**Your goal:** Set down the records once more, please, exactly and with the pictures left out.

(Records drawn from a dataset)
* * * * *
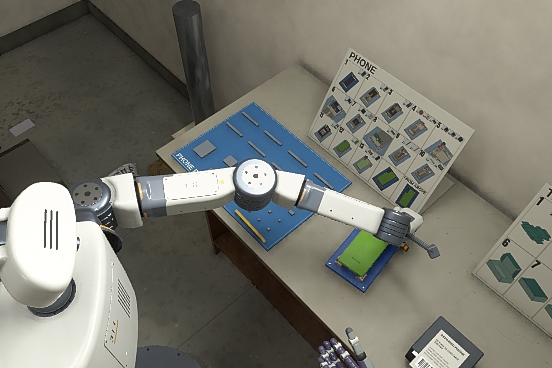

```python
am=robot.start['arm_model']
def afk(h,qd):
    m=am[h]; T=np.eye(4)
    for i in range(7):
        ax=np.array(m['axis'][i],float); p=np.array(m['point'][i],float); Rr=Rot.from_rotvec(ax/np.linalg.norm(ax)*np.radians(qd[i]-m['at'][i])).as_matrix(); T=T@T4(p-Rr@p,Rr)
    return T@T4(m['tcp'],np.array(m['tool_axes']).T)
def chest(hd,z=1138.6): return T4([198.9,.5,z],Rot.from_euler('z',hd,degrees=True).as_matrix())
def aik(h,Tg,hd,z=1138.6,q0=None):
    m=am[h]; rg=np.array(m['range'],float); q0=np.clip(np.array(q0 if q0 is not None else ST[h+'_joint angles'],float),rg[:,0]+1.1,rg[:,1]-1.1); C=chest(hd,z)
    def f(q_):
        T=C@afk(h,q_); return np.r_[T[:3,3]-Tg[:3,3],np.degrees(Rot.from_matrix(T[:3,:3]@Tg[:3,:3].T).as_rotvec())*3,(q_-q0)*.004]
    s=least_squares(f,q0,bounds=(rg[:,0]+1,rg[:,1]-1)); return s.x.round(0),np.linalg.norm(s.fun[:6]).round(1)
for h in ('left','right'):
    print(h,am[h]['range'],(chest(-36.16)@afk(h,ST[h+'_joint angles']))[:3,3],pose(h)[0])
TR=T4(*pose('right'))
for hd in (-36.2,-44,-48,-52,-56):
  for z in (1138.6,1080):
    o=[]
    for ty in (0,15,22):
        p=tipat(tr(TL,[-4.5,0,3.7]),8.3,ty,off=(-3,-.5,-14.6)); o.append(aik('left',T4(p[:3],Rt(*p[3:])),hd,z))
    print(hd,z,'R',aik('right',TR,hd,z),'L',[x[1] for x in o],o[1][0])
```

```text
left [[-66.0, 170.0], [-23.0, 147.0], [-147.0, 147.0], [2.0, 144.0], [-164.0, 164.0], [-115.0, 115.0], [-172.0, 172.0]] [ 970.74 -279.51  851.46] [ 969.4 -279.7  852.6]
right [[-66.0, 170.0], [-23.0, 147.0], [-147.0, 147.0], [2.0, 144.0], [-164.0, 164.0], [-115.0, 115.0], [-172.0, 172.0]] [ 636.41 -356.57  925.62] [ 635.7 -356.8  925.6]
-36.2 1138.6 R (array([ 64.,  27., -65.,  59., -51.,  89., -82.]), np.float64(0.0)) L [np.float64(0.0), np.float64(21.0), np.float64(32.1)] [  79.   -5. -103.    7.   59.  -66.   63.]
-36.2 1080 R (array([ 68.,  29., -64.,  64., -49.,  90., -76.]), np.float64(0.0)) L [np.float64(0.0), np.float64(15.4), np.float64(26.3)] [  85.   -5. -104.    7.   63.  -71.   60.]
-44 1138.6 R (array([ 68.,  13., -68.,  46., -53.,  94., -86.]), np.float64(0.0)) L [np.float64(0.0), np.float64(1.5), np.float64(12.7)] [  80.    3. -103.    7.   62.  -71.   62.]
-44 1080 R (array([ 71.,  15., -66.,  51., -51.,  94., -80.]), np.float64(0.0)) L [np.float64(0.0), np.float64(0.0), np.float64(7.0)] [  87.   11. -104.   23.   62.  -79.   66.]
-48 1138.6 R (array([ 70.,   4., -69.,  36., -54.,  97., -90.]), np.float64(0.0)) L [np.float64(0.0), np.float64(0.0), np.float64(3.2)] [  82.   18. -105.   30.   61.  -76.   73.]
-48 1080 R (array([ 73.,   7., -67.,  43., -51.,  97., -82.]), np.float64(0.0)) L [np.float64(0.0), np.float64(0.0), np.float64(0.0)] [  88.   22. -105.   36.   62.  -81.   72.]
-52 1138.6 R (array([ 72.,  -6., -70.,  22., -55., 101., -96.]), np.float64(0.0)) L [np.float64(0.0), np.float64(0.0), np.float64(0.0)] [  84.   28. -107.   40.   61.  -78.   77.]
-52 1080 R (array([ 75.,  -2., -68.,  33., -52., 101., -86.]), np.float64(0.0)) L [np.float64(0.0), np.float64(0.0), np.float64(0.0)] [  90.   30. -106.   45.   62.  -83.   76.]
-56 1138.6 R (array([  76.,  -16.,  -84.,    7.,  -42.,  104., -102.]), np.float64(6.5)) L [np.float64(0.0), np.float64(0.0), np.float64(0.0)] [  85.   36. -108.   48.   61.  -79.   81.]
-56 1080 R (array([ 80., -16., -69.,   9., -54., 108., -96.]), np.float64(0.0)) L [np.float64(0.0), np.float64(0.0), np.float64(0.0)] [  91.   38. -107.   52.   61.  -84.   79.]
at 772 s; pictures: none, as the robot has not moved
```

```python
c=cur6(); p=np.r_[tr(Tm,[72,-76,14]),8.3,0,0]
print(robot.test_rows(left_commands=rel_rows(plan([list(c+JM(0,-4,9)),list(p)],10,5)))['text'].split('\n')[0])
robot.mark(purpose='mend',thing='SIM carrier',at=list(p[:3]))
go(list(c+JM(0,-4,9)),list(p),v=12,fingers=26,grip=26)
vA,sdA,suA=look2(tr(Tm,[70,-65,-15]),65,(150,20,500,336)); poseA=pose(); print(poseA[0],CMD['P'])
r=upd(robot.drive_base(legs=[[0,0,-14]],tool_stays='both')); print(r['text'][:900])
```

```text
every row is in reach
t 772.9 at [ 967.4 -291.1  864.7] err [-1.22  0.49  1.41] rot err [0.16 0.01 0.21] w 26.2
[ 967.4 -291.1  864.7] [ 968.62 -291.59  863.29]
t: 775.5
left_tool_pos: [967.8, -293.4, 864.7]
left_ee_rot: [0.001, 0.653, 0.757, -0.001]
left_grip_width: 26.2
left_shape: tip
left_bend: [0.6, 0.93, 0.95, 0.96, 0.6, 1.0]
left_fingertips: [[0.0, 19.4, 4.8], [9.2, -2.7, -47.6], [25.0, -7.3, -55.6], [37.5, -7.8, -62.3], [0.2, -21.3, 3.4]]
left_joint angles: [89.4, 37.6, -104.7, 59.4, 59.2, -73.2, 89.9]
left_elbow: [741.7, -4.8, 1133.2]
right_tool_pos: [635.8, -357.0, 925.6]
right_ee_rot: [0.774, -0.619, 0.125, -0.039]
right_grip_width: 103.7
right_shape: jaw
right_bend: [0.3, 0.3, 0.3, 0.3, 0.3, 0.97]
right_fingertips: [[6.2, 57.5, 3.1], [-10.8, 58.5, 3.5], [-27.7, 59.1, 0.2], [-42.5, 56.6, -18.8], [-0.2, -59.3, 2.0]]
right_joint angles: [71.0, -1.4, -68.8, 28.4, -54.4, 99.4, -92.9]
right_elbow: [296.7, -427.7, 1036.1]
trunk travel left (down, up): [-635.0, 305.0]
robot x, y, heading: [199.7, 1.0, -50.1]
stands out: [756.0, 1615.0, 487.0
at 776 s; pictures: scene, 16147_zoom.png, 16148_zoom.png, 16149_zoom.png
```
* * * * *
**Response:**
```python
am=robot.start['arm_model']
def afk(h,qd):
    m=am[h]; T=np.eye(4)
    for i in range(7):
        ax=np.array(m['axis'][i],float); p=np.array(m['point'][i],float); Rr=Rot.from_rotvec(ax/np.linalg.norm(ax)*np.radians(qd[i]-m['at'][i])).as_matrix(); T=T@T4(p-Rr@p,Rr)
    return T@T4(m['tcp'],np.array(m['tool_axes']).T)
def chest(hd,z=1138.6): return T4([198.9,.5,z],Rot.from_euler('z',hd,degrees=True).as_matrix())
def aik(h,Tg,hd,z=1138.6,q0=None):
    m=am[h]; rg=np.array(m['range'],float); q0=np.clip(np.array(q0 if q0 is not None else ST[h+'_joint angles'],float),rg[:,0]+1.1,rg[:,1]-1.1); C=chest(hd,z)
    def f(q_):
        T=C@afk(h,q_); return np.r_[T[:3,3]-Tg[:3,3],np.degrees(Rot.from_matrix(T[:3,:3]@Tg[:3,:3].T).as_rotvec())*3,(q_-q0)*.004]
    s=least_squares(f,q0,bounds=(rg[:,0]+1,rg[:,1]-1)); return s.x.round(0),np.linalg.norm(s.fun[:6]).round(1)
for h in ('left','right'):
    print(h,am[h]['range'],(chest(-36.16)@afk(h,ST[h+'_joint angles']))[:3,3],pose(h)[0])
TR=T4(*pose('right'))
for hd in (-36.2,-44,-48,-52,-56):
  for z in (1138.6,1080):
    o=[]
    for ty in (0,15,22):
        p=tipat(tr(TL,[-4.5,0,3.7]),8.3,ty,off=(-3,-.5,-14.6)); o.append(aik('left',T4(p[:3],Rt(*p[3:])),hd,z))
    print(hd,z,'R',aik('right',TR,hd,z),'L',[x[1] for x in o],o[1][0])
```

```text
left [[-66.0, 170.0], [-23.0, 147.0], [-147.0, 147.0], [2.0, 144.0], [-164.0, 164.0], [-115.0, 115.0], [-172.0, 172.0]] [ 970.74 -279.51  851.46] [ 969.4 -279.7  852.6]
right [[-66.0, 170.0], [-23.0, 147.0], [-147.0, 147.0], [2.0, 144.0], [-164.0, 164.0], [-115.0, 115.0], [-172.0, 172.0]] [ 636.41 -356.57  925.62] [ 635.7 -356.8  925.6]
-36.2 1138.6 R (array([ 64.,  27., -65.,  59., -51.,  89., -82.]), np.float64(0.0)) L [np.float64(0.0), np.float64(21.0), np.float64(32.1)] [  79.   -5. -103.    7.   59.  -66.   63.]
-36.2 1080 R (array([ 68.,  29., -64.,  64., -49.,  90., -76.]), np.float64(0.0)) L [np.float64(0.0), np.float64(15.4), np.float64(26.3)] [  85.   -5. -104.    7.   63.  -71.   60.]
-44 1138.6 R (array([ 68.,  13., -68.,  46., -53.,  94., -86.]), np.float64(0.0)) L [np.float64(0.0), np.float64(1.5), np.float64(12.7)] [  80.    3. -103.    7.   62.  -71.   62.]
-44 1080 R (array([ 71.,  15., -66.,  51., -51.,  94., -80.]), np.float64(0.0)) L [np.float64(0.0), np.float64(0.0), np.float64(7.0)] [  87.   11. -104.   23.   62.  -79.   66.]
-48 1138.6 R (array([ 70.,   4., -69.,  36., -54.,  97., -90.]), np.float64(0.0)) L [np.float64(0.0), np.float64(0.0), np.float64(3.2)] [  82.   18. -105.   30.   61.  -76.   73.]
-48 1080 R (array([ 73.,   7., -67.,  43., -51.,  97., -82.]), np.float64(0.0)) L [np.float64(0.0), np.float64(0.0), np.float64(0.0)] [  88.   22. -105.   36.   62.  -81.   72.]
-52 1138.6 R (array([ 72.,  -6., -70.,  22., -55., 101., -96.]), np.float64(0.0)) L [np.float64(0.0), np.float64(0.0), np.float64(0.0)] [  84.   28. -107.   40.   61.  -78.   77.]
-52 1080 R (array([ 75.,  -2., -68.,  33., -52., 101., -86.]), np.float64(0.0)) L [np.float64(0.0), np.float64(0.0), np.float64(0.0)] [  90.   30. -106.   45.   62.  -83.   76.]
-56 1138.6 R (array([  76.,  -16.,  -84.,    7.,  -42.,  104., -102.]), np.float64(6.5)) L [np.float64(0.0), np.float64(0.0), np.float64(0.0)] [  85.   36. -108.   48.   61.  -79.   81.]
-56 1080 R (array([ 80., -16., -69.,   9., -54., 108., -96.]), np.float64(0.0)) L [np.float64(0.0), np.float64(0.0), np.float64(0.0)] [  91.   38. -107.   52.   61.  -84.   79.]
at 772 s; pictures: none, as the robot has not moved
```

```python
c=cur6(); p=np.r_[tr(Tm,[72,-76,14]),8.3,0,0]
print(robot.test_rows(left_commands=rel_rows(plan([list(c+JM(0,-4,9)),list(p)],10,5)))['text'].split('\n')[0])
robot.mark(purpose='mend',thing='SIM carrier',at=list(p[:3]))
go(list(c+JM(0,-4,9)),list(p),v=12,fingers=26,grip=26)
vA,sdA,suA=look2(tr(Tm,[70,-65,-15]),65,(150,20,500,336)); poseA=pose(); print(poseA[0],CMD['P'])
r=upd(robot.drive_base(legs=[[0,0,-14]],tool_stays='both')); print(r['text'][:900])
```

```text
every row is in reach
t 772.9 at [ 967.4 -291.1  864.7] err [-1.22  0.49  1.41] rot err [0.16 0.01 0.21] w 26.2
[ 967.4 -291.1  864.7] [ 968.62 -291.59  863.29]
t: 775.5
left_tool_pos: [967.8, -293.4, 864.7]
left_ee_rot: [0.001, 0.653, 0.757, -0.001]
left_grip_width: 26.2
left_shape: tip
left_bend: [0.6, 0.93, 0.95, 0.96, 0.6, 1.0]
left_fingertips: [[0.0, 19.4, 4.8], [9.2, -2.7, -47.6], [25.0, -7.3, -55.6], [37.5, -7.8, -62.3], [0.2, -21.3, 3.4]]
left_joint angles: [89.4, 37.6, -104.7, 59.4, 59.2, -73.2, 89.9]
left_elbow: [741.7, -4.8, 1133.2]
right_tool_pos: [635.8, -357.0, 925.6]
right_ee_rot: [0.774, -0.619, 0.125, -0.039]
right_grip_width: 103.7
right_shape: jaw
right_bend: [0.3, 0.3, 0.3, 0.3, 0.3, 0.97]
right_fingertips: [[6.2, 57.5, 3.1], [-10.8, 58.5, 3.5], [-27.7, 59.1, 0.2], [-42.5, 56.6, -18.8], [-0.2, -59.3, 2.0]]
right_joint angles: [71.0, -1.4, -68.8, 28.4, -54.4, 99.4, -92.9]
right_elbow: [296.7, -427.7, 1036.1]
trunk travel left (down, up): [-635.0, 305.0]
robot x, y, heading: [199.7, 1.0, -50.1]
stands out: [756.0, 1615.0, 487.0
at 776 s; pictures: scene, 16147_zoom.png, 16148_zoom.png, 16149_zoom.png
```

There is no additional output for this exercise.